Жакеты, переданные матерью от представителя, пригодились. Один, сшитый на заказ из беспримесной грубой советской шерсти, серый с черным и лацканами, смотрелся на мне забавно. Лацканы нижним концом выходили из границ туловища, а верхний лежал как привет от шинели не по росту. Жакет этот был выстиран в машине, высушен в раскладку на простыни, на балконе, успешно деформировался и немного сел, но не настолько, чтобы потерять свое тяжелое очарование. Часа два потребовалось, чтобы разложить его на столе, найти старый носовой платок, развести уксус в воде в правильной пропорции и затем, скача мелким чертом, придать этому швейному изделию новую форму. От приличной одежды в этом жакете не осталось после таких действий ничего. Но зато он стал напоминать шинель не по росту, что мне польстило.

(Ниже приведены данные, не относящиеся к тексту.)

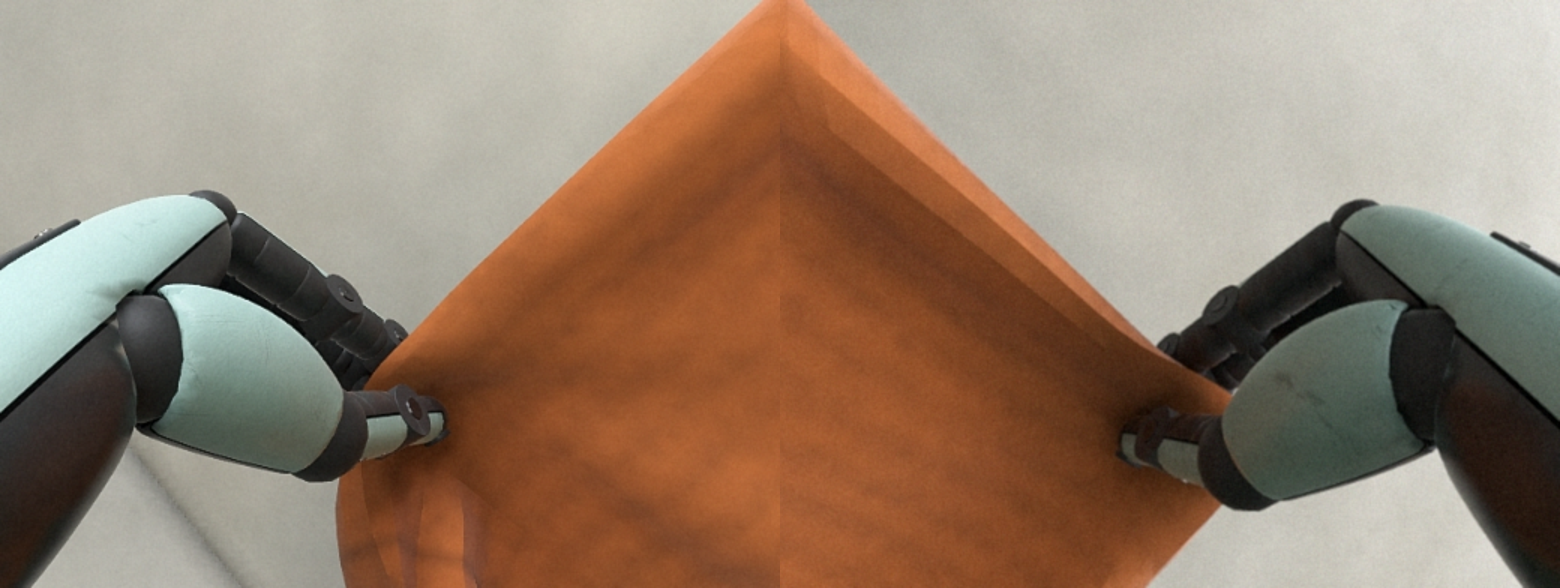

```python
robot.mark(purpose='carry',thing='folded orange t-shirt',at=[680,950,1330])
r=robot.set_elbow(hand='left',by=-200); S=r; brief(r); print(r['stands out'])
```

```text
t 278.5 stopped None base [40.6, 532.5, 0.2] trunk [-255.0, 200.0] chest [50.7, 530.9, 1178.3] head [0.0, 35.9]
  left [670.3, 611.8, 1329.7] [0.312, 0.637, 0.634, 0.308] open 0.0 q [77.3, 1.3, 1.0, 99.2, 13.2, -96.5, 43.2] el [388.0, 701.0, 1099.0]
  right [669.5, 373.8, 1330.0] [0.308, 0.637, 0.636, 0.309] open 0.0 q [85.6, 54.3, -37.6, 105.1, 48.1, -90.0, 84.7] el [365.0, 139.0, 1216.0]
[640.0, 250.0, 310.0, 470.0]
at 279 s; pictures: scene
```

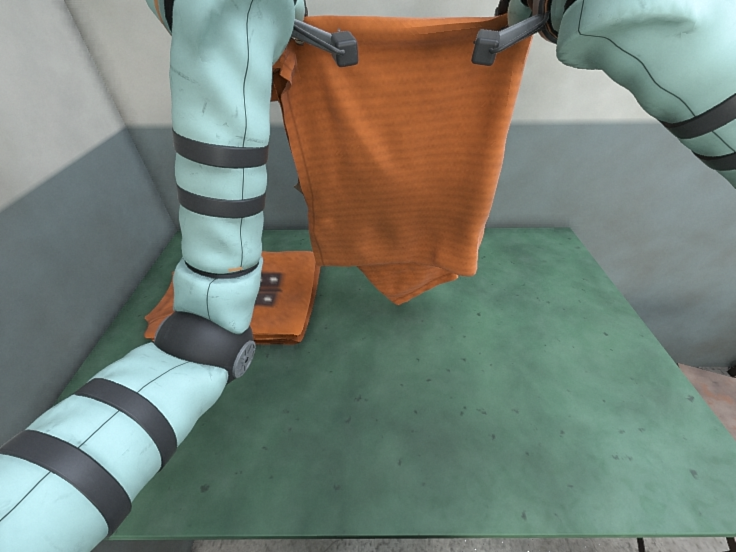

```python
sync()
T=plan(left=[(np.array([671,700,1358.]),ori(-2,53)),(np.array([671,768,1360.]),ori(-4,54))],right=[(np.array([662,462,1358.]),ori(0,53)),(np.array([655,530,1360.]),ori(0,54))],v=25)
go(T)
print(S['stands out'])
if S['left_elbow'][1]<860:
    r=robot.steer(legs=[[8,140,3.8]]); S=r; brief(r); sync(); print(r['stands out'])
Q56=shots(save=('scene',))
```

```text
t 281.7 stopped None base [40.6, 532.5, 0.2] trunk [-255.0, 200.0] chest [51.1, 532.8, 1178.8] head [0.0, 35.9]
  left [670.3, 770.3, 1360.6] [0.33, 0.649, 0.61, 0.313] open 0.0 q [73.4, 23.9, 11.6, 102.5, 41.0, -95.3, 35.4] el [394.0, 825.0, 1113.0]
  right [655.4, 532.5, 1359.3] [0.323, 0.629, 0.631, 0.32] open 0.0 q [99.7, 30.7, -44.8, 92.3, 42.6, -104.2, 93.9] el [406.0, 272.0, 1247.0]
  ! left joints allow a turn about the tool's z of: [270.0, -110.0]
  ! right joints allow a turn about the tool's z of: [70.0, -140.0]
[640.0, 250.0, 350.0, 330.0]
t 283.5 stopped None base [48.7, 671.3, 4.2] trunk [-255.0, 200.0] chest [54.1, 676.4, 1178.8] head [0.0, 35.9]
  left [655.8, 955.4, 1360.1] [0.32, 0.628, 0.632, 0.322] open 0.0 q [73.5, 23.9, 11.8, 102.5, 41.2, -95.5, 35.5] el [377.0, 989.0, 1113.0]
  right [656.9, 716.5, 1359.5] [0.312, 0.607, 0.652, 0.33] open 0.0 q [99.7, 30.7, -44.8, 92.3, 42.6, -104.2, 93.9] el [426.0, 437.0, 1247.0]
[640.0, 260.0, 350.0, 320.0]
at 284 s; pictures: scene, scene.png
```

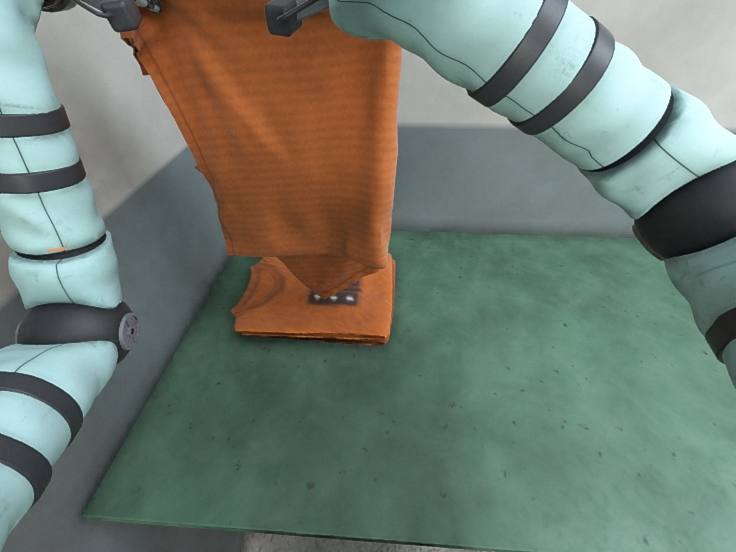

Очень чутка к поветриям. Меня уже коснулось конформистское крыло воспоминаний о Гражданской войне. Могла ли представить, что доживу до того времени, когда воображаемая, да еще и украшенная волосатыми деталями, вольница Гражданской войны останется только на плоскости. Итак, носила жакет, делавший меня вдвое полнее, чем есть, как солдатскую шинель, колготки собирались на щиколотках, а юбки липли к икрам. Жить так нельзя было. Но ведь приживалка.
«Нужна тяжелая обувь. Все остальное даже стильно, но нужна тяжелая обувь. На платформе, с массивным носком».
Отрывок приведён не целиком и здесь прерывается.